Interrogés sur leurs stratégies d’alliances d’ici l’élection, les candidats ont fait apparaître quelques nuances.
décision équilibrée - UnePour Vincent Guibert, l’alliance est possible avec « tous ceux qui ont voté Hollande. Il est hors de question de s’allier avec quiconque a soutenu Sarkozy » Et d’évoquer comme alliés possibles EELV, le Front de Gauche et le Modem.
Pour Judith Shan, l’alliance doit aller au-delà de la campagne : « Il faut rattraper le ratage de 2008 et associer systématiquement le reste de la gauche aux décisions, qu’ils aient des élus ou non. » Pas d’alliance envisageable avec l’UMP en revanche « sauf en cas de danger pour la patrie… »
Pierre Gaborit voit plus large : si l’alliance avec EELV lui semble nécessaire « car leurs points de vue doivent être intégrés à notre programme quotidien, » il a constaté que les autres partis de gauche ne semblaient pas très intéressés par une alliance pour l’instant. « Mais il ne faut pas oublier les gens qui ne sont affiliés à aucun parti politique et qui voudront faire avancer notre projet. Çà s’appelle l’ouverture et j’y suis favorable. »

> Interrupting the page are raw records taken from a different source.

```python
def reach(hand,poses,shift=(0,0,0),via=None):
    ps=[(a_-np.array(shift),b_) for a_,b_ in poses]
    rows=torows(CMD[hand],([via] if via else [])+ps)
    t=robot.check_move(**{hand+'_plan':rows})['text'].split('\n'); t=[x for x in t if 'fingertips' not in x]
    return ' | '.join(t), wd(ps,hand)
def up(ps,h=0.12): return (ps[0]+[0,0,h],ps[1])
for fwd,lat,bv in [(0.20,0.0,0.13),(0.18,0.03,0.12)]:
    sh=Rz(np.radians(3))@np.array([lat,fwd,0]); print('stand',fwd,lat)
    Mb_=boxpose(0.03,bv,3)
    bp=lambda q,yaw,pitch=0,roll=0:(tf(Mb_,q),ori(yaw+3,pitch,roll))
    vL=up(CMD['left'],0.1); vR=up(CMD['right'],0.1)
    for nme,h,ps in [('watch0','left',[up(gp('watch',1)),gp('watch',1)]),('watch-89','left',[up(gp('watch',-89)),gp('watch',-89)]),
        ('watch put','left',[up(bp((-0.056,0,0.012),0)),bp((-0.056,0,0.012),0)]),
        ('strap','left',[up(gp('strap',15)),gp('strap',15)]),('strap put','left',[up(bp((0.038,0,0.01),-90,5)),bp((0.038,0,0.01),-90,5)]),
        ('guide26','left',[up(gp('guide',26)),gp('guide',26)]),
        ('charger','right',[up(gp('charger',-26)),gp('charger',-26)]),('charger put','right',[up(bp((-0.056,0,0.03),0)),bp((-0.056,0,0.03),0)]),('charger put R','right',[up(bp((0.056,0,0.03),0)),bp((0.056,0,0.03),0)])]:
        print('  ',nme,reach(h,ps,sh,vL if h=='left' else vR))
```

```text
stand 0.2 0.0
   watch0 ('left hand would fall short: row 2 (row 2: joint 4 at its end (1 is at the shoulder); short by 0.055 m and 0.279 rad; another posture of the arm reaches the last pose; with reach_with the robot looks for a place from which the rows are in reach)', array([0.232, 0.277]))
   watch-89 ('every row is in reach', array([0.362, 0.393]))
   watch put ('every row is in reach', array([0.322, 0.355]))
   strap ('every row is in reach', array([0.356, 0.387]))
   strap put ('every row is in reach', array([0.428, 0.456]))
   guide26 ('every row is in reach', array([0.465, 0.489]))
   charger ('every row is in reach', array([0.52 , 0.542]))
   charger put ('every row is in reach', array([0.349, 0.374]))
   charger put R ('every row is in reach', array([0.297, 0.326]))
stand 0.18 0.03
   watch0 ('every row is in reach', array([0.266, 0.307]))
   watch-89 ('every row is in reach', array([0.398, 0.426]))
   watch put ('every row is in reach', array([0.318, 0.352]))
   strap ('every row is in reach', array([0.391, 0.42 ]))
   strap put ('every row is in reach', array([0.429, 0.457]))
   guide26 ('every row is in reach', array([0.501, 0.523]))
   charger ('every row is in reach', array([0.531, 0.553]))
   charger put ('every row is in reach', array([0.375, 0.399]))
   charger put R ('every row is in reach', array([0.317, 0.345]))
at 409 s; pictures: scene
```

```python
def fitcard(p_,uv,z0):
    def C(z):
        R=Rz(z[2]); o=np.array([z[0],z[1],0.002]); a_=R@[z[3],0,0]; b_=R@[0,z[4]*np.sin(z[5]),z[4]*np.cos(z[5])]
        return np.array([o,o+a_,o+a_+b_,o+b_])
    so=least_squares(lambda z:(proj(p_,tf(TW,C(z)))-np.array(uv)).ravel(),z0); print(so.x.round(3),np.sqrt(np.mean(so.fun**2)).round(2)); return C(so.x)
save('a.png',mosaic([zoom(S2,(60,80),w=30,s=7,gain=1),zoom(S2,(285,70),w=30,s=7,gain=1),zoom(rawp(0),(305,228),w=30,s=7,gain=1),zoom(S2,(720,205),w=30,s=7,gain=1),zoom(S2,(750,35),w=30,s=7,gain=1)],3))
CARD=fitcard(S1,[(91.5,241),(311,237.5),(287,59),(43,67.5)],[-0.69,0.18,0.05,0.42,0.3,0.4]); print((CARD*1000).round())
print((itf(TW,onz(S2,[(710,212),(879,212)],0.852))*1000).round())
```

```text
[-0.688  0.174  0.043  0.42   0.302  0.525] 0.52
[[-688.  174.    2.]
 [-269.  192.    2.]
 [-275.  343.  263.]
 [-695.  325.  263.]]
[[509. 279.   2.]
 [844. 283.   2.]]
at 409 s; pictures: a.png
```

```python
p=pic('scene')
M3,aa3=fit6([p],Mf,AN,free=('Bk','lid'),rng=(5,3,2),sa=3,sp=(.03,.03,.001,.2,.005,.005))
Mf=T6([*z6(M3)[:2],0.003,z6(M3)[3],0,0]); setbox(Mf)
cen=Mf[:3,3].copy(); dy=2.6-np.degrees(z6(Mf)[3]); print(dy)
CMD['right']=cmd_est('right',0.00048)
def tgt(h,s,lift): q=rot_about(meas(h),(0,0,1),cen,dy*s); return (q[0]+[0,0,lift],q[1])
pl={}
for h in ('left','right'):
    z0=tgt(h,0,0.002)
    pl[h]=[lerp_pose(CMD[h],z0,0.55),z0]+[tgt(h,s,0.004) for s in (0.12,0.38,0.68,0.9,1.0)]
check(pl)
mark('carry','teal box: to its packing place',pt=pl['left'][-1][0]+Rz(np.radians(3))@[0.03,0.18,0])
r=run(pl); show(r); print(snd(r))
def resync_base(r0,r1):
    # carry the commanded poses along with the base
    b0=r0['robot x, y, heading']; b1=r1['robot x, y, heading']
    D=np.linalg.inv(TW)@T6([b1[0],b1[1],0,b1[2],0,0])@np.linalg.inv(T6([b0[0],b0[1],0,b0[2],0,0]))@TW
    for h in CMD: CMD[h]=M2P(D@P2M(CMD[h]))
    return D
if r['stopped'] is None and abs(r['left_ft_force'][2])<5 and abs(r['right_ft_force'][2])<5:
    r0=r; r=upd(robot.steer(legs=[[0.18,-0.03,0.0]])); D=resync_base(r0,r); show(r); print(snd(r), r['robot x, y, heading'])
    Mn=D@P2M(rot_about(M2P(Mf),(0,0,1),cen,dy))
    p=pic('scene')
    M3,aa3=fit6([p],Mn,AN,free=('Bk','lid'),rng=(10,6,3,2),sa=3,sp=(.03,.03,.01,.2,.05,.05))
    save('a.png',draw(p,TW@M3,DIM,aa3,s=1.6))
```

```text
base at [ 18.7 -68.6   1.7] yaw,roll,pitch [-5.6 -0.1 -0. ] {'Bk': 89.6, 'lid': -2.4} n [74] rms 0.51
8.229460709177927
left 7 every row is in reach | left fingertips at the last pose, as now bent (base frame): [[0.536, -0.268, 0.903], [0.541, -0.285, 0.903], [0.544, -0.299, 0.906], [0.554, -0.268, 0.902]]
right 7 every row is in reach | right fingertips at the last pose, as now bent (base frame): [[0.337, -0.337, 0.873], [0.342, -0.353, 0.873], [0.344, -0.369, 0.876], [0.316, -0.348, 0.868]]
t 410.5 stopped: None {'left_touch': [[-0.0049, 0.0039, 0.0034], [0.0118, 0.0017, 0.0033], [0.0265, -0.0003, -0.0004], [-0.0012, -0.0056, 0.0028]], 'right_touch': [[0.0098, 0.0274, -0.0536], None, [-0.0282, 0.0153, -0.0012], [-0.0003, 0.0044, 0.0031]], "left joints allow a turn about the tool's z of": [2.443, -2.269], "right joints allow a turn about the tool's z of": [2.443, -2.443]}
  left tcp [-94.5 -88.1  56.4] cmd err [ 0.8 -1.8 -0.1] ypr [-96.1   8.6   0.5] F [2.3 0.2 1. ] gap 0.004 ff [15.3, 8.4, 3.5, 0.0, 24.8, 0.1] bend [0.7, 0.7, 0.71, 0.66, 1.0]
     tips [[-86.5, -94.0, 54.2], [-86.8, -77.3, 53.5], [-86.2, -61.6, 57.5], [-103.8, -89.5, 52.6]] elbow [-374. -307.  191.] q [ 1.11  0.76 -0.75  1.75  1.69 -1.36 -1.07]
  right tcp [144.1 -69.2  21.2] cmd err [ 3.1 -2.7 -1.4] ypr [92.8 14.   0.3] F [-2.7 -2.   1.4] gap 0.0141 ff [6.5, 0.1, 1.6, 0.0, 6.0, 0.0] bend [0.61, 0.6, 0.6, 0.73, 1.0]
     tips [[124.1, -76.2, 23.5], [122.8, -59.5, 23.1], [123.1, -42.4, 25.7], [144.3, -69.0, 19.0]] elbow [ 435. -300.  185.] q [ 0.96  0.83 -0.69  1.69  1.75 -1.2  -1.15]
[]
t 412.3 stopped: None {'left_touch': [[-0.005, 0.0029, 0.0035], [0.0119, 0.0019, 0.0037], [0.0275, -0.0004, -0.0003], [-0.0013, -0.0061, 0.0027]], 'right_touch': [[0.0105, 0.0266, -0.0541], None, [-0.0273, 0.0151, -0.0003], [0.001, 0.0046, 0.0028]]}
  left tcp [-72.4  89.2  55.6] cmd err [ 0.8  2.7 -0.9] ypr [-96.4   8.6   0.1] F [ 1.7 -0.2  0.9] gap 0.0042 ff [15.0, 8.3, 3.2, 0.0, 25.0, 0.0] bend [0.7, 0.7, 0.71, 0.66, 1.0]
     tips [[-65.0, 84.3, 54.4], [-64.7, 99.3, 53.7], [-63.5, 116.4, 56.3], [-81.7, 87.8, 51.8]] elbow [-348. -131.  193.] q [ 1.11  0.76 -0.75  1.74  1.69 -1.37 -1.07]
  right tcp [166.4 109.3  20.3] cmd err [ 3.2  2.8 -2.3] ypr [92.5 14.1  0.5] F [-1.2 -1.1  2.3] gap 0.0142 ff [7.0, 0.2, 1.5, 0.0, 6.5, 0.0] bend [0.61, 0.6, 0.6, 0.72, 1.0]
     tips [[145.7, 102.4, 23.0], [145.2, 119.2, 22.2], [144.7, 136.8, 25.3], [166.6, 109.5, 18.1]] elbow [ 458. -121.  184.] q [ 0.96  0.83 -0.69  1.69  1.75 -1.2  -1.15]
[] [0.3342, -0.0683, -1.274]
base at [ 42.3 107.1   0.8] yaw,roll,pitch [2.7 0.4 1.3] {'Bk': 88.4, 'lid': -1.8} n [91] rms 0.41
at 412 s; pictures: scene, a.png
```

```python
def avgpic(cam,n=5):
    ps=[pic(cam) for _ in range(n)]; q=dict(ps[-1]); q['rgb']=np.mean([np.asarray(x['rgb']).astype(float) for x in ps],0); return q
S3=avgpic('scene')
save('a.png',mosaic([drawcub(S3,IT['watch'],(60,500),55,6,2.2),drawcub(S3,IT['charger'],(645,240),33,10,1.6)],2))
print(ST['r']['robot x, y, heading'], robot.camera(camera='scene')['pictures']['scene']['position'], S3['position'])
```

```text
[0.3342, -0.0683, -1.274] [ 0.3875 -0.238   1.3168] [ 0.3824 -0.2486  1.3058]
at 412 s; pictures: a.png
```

La personnalité de la tête de liste aura-t-elle une influence sur sa composition ? A suivre.

Concernant la gouvernance, de nouveau, des variations se sont fait sentir.
Judith Shan préconise de faire appel à l’expertise de la société civile, incarnée à Boulogne par des centaines d’associations. Elle entend réformer le CESEL et repenser l’articulation entre la ville et GPSO, tant dans le calendrier des prises de décision que dans la représentativité de ses conseillers.
Vincent Guibert s’engage à pratiquer systématiquement la concertation. Il a par ailleurs défendu le CESEL dont il est membre, en soulignant une sensible amélioration de son fonctionnement, traduite notamment par la possibilité d’auto-saisine.
Pierre Gaborit quant à lui veut bien conserver les instances mises en place (CESEL, conseils de quartier) « à condition qu’elles ne soient pas un décalque du conseil municipal. » Il veut donc en réformer le mode de composition et multiplier les possibilités de saisines du CESEL. Enfin, il souhaiterait faire des enquêtes publiques de véritables forces de propositions, expertisées par le commissaire-enquêteur.

Et si vous n’étiez pas maire… ?

Les trois candidats lors de la rencontre

Les trois candidats lors de la rencontre

La question, survenue au début du débat, était « quel chef de l’opposition serez-vous ? »
Passés la surprise et l’inévitable déni, les réponses ont été assez différentes.
Bien qu’il pense que « la gauche a une chance historique de l’emporter, » Pierre Gaborit mènerait, comme il l’a fait par le passé, « une opposition constructive, qui fait des propositions concrètes et chiffrées, souvent reprises par la majorité. Dans ces cas-là, la copie est un hommage… »
Judith Shan est circonspecte sur la situation, estimant que la division à droite peut être aussi bien un avantage qu’une difficulté. Si elle devait conduire l’opposition, ce serait pour tenir « un bilan au jour le jour de la majorité en place. »
Après avoir reconnu qu’il « ne se projet[ait] pas du tout comme leader de l’opposition, » Vincent Guibert a promis une opposition sans concession, qui fera circuler l’information et mettra la majorité face à ses promesses.

A l’issue de l’exercice, l’assistance était satisfaite. A suivre dans les urnes le 13 octobre.